02-mainmatter // multi file structure, separate directory content from images
chapter-01
|-index.typ
|-chapter-01.typ // chapter 01 content
|-chapter-01.md // see comment below
|-images-01
  |-img-01-01.svg

chapter-02
...

03-backmatter
bibliography.typ
bibliography.bib // if the author already has a bibliography database

comment

I also like the idea to completely separate the content from the scaffolding. If this is the case, I wouldn’t dismiss the idea that the author writes the content in Markdown and then converts to typst, using for example pandoc.

conclusion

Simple question, but not so simple answer!

Unfortunately I’m not competent enough in typst, or LaTeX, to show any code, but I would start from the excellent case of Gaétan Lepage which you shared already. In any case, I can help and support, as this can be a project on its own.
Let me know what you think.

references:

https://ctan.org/pkg/memoir

Thank you for that, 4_K. I am indeed looking for a template which generates the appropriate directories and perhaps populates some basic components.

Your StackExchange snip largely addresses the format of the book, and not of the typst apparatus that surrounds it.

I am looking for information on typst-related project structures that support the book – how should external resource be marshalled (already answered, I think, but the mechanism Andrew outlined and I referred to in the initial post)? Where do the customizations for the ToC outline go? For the Lists of Figures and Tables (and those need customization – the default settings replicate footnotes from captions.)

In the past I have used LaTeX with the memoir package. I still primarily work with ConTeXt, which I find much easier to use than LaTeX.

My current non-fiction project when presented as a book has a pretty formal traditional structure with an epigraph page, foreward, contents, preface, bastard title, and such at the beginning, and endnotes, biographies, bibliographies, and topic and person indexes on the back side. There is English (mostly modern, but many early modern English extracts), French, Biblical Hebrew, ancient Greek (for some definition of ancient), and more, all of which have different presentation requirements. An html version might look very different from the book, but as much as possible those differences should be reflected in and managed by the external appratus, and not the content sections.

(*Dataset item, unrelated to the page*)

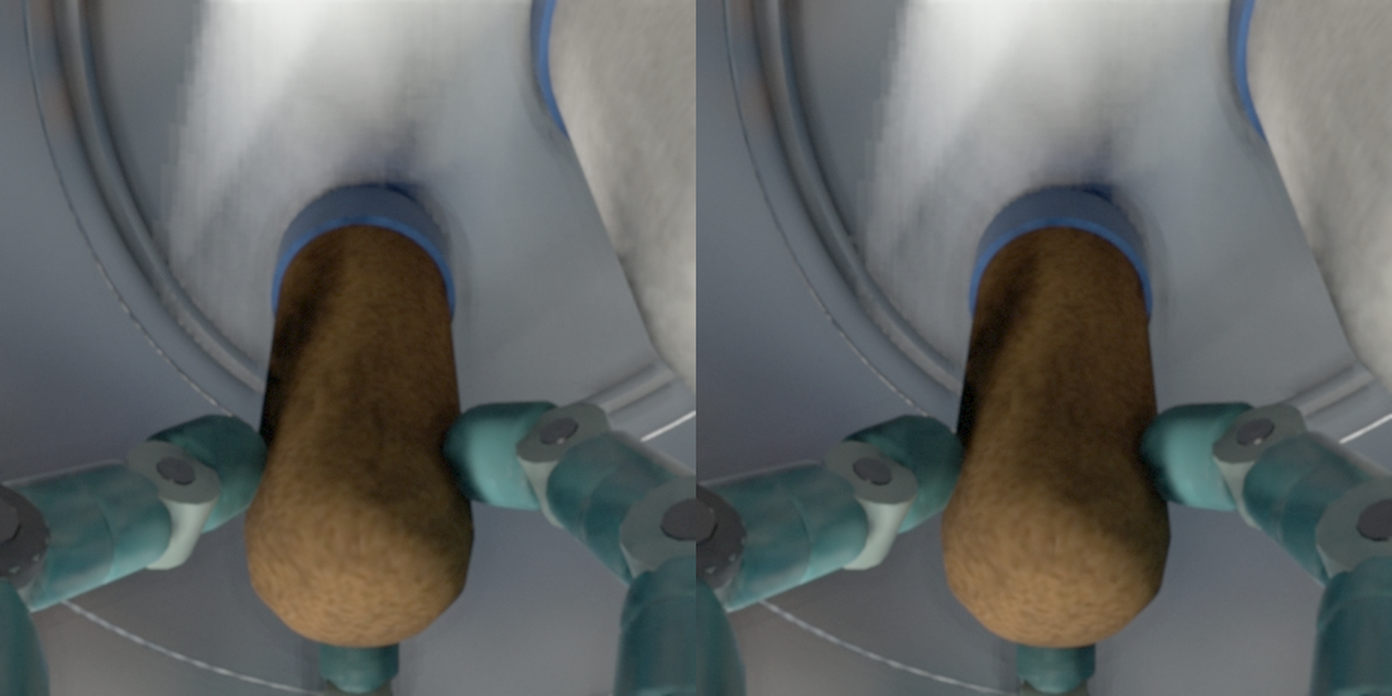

(As to your comment on headings, with 60+ pages of endnotes, you definitely need to be able to fashion headings like “Notes for pages 230 to 236” and, when there is a lot of cross-referencing, headers in the body that reflect section names may be called for as well.)

Markdown may have been used for some of the initial chapter content, but it does not lend itself to semantic markup, whereas the macro capabilities of typst (and tex) provide much greater flexibility. Markdown does not lend itself to automatic generation of text, as generating acronym dictionaries from json/yaml/csv files. Markdown text also requires significant editing for note insertion, quote formatting, citations, indexing, and cross-referencing. Whether it is easier to start with typst (or tex), or start with some markdown flavor, is not a clear-cut choice.

Markdown is fine, however, for less complex documents and I do use that (with Pandoc and custome template files) for memoranda and such.